If you're building microservices on AWS, you've probably automated EC2 instances with scripts or Terraform. But what if your Java application needs to manage instances dynamically—scaling up workers for a batch job, spinning up test environments on demand, or orchestrating a fleet of compute nodes? That's where Spring Cloud AWS EC2 comes in.
I've been using Spring Cloud AWS since the 1.x days, and I've seen teams waste hours reinventing the wheel with raw AWS SDK calls. The Spring Cloud AWS integration gives you auto-configured clients, sensible defaults, and a consistent programming model. But it's not magic—you still need to handle pagination, rate limits, and tagging strategies.

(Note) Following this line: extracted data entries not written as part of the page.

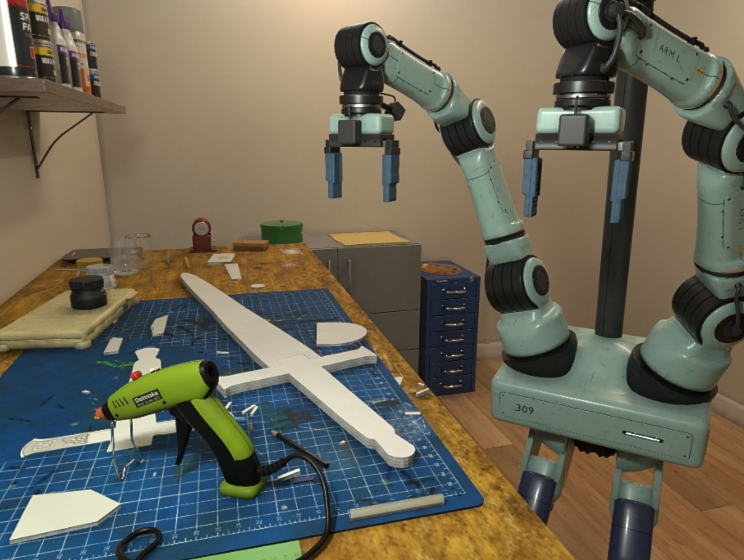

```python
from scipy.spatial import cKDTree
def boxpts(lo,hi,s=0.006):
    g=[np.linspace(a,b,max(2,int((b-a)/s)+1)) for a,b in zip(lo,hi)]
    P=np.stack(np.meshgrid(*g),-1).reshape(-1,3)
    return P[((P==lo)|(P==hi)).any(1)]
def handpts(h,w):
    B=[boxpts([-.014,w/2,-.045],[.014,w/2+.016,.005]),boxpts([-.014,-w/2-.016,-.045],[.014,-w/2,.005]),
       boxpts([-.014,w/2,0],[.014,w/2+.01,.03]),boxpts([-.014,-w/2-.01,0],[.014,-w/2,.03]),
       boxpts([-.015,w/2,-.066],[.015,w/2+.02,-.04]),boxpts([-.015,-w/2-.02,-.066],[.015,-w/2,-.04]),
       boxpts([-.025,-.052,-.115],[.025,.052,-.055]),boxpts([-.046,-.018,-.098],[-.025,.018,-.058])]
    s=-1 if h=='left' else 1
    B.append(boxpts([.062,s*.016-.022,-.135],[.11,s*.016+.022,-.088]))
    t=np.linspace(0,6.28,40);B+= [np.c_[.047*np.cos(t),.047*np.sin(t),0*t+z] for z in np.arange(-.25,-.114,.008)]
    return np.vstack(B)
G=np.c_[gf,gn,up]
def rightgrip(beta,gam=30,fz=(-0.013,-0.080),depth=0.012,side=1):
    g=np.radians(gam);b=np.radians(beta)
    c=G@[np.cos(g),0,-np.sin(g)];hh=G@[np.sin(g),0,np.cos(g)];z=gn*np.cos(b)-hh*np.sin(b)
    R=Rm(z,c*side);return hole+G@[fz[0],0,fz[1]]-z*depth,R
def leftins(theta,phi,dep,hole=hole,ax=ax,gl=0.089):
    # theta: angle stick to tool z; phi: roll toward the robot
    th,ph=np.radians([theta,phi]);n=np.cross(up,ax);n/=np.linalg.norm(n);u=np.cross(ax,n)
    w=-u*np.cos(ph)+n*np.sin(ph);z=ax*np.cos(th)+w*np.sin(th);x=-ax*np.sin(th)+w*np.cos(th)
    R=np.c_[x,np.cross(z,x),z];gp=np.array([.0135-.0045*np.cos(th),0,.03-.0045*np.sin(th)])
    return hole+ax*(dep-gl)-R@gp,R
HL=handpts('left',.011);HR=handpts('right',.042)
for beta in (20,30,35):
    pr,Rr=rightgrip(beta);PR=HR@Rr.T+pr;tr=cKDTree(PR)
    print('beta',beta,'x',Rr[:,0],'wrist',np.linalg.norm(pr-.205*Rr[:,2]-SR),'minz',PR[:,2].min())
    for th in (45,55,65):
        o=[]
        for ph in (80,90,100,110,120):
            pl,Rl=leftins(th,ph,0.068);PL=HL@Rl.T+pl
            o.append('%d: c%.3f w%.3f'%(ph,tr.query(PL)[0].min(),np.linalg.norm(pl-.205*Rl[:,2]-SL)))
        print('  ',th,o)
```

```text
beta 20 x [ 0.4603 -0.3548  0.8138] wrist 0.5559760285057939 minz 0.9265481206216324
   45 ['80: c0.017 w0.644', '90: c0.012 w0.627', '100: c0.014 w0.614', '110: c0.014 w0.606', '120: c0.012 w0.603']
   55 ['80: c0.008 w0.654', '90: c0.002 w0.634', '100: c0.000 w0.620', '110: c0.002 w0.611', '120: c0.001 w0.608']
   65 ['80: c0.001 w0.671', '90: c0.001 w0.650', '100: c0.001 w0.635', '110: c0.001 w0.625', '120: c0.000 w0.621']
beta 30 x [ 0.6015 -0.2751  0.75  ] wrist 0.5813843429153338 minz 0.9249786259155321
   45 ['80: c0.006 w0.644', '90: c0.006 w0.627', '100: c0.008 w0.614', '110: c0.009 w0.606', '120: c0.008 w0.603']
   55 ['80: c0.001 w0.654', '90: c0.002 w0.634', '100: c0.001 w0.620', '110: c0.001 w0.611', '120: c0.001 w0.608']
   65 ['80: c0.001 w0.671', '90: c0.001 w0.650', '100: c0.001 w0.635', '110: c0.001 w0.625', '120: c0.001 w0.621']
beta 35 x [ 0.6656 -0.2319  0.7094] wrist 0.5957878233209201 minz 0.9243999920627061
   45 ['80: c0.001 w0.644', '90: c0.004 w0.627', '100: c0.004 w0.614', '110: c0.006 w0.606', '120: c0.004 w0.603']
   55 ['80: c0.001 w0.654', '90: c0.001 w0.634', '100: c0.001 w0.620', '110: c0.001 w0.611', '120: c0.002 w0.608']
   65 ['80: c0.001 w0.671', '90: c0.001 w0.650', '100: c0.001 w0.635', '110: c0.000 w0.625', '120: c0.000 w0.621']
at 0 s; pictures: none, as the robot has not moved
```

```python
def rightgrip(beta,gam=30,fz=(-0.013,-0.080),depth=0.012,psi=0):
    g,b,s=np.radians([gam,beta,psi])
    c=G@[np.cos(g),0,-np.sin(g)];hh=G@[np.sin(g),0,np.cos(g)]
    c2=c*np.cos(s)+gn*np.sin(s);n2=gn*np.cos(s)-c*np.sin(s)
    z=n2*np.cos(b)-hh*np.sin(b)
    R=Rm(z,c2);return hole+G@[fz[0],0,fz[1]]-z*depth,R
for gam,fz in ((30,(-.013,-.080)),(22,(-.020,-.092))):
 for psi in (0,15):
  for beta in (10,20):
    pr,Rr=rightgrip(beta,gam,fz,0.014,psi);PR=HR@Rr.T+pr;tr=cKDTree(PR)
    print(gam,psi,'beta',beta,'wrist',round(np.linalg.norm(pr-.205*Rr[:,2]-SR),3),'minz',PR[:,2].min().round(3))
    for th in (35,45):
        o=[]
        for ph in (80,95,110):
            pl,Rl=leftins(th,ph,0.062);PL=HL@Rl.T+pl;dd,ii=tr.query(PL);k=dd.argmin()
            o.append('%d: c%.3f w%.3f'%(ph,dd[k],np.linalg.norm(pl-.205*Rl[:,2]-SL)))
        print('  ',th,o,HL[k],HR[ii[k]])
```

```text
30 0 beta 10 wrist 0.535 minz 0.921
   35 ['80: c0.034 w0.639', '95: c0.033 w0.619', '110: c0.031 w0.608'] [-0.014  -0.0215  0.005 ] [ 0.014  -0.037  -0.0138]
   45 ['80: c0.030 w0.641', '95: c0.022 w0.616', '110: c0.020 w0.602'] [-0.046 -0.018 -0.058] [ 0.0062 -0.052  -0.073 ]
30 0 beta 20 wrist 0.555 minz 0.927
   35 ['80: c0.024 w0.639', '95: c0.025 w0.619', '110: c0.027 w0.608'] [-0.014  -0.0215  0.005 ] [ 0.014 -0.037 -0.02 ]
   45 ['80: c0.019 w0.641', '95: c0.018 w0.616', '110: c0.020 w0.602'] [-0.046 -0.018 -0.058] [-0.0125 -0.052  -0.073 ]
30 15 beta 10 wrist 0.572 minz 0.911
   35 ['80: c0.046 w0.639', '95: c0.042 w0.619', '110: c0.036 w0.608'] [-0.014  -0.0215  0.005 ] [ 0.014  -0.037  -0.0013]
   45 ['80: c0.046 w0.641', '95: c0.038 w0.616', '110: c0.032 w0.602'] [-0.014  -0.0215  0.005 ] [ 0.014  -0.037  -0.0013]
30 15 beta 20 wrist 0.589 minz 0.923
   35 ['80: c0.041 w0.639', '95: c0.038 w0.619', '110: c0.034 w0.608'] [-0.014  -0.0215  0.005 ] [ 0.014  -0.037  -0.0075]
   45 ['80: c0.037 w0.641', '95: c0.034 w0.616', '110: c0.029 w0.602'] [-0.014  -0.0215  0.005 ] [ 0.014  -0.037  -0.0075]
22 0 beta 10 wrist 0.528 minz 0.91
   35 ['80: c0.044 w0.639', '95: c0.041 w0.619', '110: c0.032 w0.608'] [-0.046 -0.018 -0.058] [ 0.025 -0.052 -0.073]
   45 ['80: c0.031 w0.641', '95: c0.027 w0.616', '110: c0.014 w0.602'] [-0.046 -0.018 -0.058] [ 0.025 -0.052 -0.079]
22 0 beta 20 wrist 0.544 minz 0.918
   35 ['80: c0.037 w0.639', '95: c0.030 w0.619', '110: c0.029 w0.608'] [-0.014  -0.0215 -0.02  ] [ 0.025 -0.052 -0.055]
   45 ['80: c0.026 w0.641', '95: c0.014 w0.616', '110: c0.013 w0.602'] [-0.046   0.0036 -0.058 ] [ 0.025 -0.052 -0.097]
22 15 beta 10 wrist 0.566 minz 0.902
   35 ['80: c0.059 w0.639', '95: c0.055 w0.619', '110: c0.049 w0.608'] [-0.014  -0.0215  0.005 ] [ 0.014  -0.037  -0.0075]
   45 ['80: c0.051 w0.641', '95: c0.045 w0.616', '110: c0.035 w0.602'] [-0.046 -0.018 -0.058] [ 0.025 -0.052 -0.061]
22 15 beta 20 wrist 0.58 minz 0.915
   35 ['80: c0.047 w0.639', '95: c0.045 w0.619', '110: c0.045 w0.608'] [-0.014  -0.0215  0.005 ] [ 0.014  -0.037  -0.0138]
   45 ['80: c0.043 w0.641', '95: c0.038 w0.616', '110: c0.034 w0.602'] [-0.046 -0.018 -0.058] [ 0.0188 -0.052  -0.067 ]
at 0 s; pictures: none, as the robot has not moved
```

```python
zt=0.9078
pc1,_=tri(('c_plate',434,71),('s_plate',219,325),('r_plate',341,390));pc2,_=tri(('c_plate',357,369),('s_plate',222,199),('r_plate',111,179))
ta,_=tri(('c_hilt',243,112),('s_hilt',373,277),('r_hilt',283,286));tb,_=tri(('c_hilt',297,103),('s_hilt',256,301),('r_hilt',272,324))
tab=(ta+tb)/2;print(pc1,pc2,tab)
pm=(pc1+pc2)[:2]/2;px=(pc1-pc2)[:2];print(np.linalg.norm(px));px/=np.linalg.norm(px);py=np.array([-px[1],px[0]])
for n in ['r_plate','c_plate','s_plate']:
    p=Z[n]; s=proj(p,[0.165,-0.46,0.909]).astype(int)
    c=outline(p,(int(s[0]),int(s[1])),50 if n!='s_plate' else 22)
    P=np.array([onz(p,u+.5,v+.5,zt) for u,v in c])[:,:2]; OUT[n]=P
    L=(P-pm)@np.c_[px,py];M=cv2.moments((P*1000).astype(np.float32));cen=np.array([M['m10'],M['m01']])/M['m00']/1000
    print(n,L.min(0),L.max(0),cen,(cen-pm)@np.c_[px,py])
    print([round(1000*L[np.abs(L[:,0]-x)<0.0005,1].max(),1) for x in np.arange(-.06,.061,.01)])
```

In this article, I'll walk you through real-world patterns for EC2 instance management using Spring Cloud AWS. We'll cover launching instances with custom AMIs, filtering by tags, handling termination protection, and integrating with Spring Retry for resilience. I'll also share a production incident where a misconfigured tag nearly cost a startup $10,000 in orphaned instances. Let's dive in.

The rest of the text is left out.